Microbicide poster sessions

What people working with AIDS, know about Microbicides? A poster presentation by Maria Ines from FEIM Argentina made a striking remark to the focus and recognition which potentially powerful prevention options like microbicides get in the AIDS community. Argentina which has three times more HIV positive women than men and the highest rate of MTCT in Latin America (6-9%), has a poor level of awareness and commitment towards female controlled prevention options like Microbicides, says Maria.

She interviewed delegates at the 5th National Congress on AIDS in Argentina. 61.4% of the interviewed participants had a university degree and 33.3% of them worked in public hospitals as health care providers.To her question "Do you know any AIDS prevention method exclusively for woman'?s use?" 2.4% of women and 5.4% of men respondents, named Microbicides. When specifically asked "Do you know Microbicides?" 24% of women respondents and 29.7% of men respondents, replied in the affirmative.

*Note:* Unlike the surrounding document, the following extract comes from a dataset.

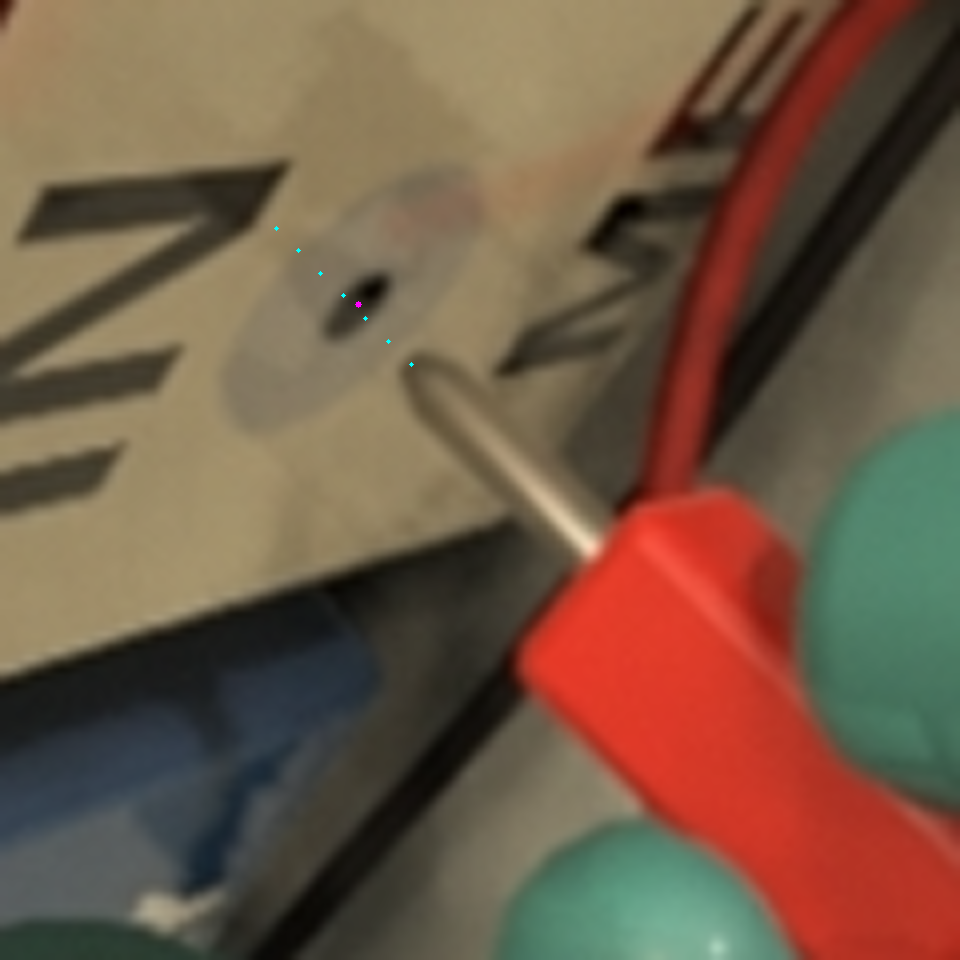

Dr.Charles J.N.Lacey, Faculty member of the Imperial College, London, had a poster presentation on "PRO 2000 achieves potentially protective levels against HIV in cervico-vaginal secretions." He said that there was no evidence of systemic absorption of PRO 2000. He also marked out the caveats in his research and said that participants were healthy women who were neither sexually active nor menstruating, and whether systemic absorption can take place in other contexts is not known. He also pointed out the factors that may affect or alter the concentrations of Microbicides required for effective prevention during vaginal coitus. He said more research is needed to evaluate microbicide efficacy during female arousal, which may cause additional dilution effects. The mechanical effects of coitus in removing microbicides bearing vaginal secretions needs to be looked at further, although there was a MRI?? study presented at Microbicides 2002 in this regard, recently in Antwerp, Belgium.

Another interesting poster presentation was of Dr. JM Brown titled "The Acceptability of Vaginal Microbicides Use and Study : Men and Women in Malawi and Zimbabwe".One of the Malawi male participants said, "I notice a increase in vaginal fluid, and feel good having sex when vagina is wet. I thought vaginal passage was tight and with more fluid. It increases friction, which enhances sexual act. Sexual pleasure while using gel is much more than while using condoms because gel facilitates body to body contact? Another female Malawi participant said "gel increases the heat during penetration and makes sex more enjoyable".
Addressing a big debate on intravaginal practices among women in Malawi and Zimbabwe, Dr.Brown said that most of the female participants agreed "It is unhygienic not to finger cleanse". She quoted a women participant who said "I broke the rules when it came to finger cleansing because if I don't finger cleanse, I won?t even be able to go anywhere. I feel as if everyone can see that I didn't wash, as if I am having discharges. So I didn't agree with it and broke the rule!?

There was another poster presentation on intravaginal practices (IVP) by H.Jones of the Population Council - Intravaginal practices by Phase II Carraguard trial participants in South Africa. Jones reported what IVP can mean to trial participants - cleansing the inside of the vagina, wipe/dry??, tightening or warming during sex, lubrication during sex, control of menstrual flow, treatment of infections, prevention of pregnancy or STI's or the induction of abortions.

Cleansing, drying and tightening practices are common in 11 countries in Africa, Indonesia, Thailand, Qatar, Dominian Republic, Haiti and US. IVP are most likely more widespread than currently documented, said Jones.

Commenting on the relationship between HIV/STI's and IVP, Jones said that there are three potential mechanisms for IVP that affect the risk of contracting STI's which include that IVP's may dry or irritate cervical and vaginal mucosa increasing the likelihood of epithelial disruption (but there is no evidence), they may interfere with healthy vaginal flora like lactobacilli (studies have shown douching increases the risk of BV (bacterial vaginosis) and BV is linked to HIV, and lastly they may interfere with the acceptability and efficacy of barrier methods including microbicides.

Therefore Jones recommended that Phase III trials must explicitly instruct the women participants not to insert anything vaginally between the insertion of gel and sexual intercourse. Marianne Callahan of CONRAD and Lee Claypool of USAID who had a poster presentation on C31G and Carraguard microbicide product leads also spoke on male tolerance of Microbicides. Marianne said that they have conducted four studies involving men, and the fifth one is underway currently. The previous four studies were with microbicide candidates PRO 2000, buffer gel, cellulose sulphate and C31G. The fifth one, which is currently going on, is with polystyrene sulphonate. There was no major or serious side effect of microbicides reported by men, and only minor irritations including tingling and stinging were reported.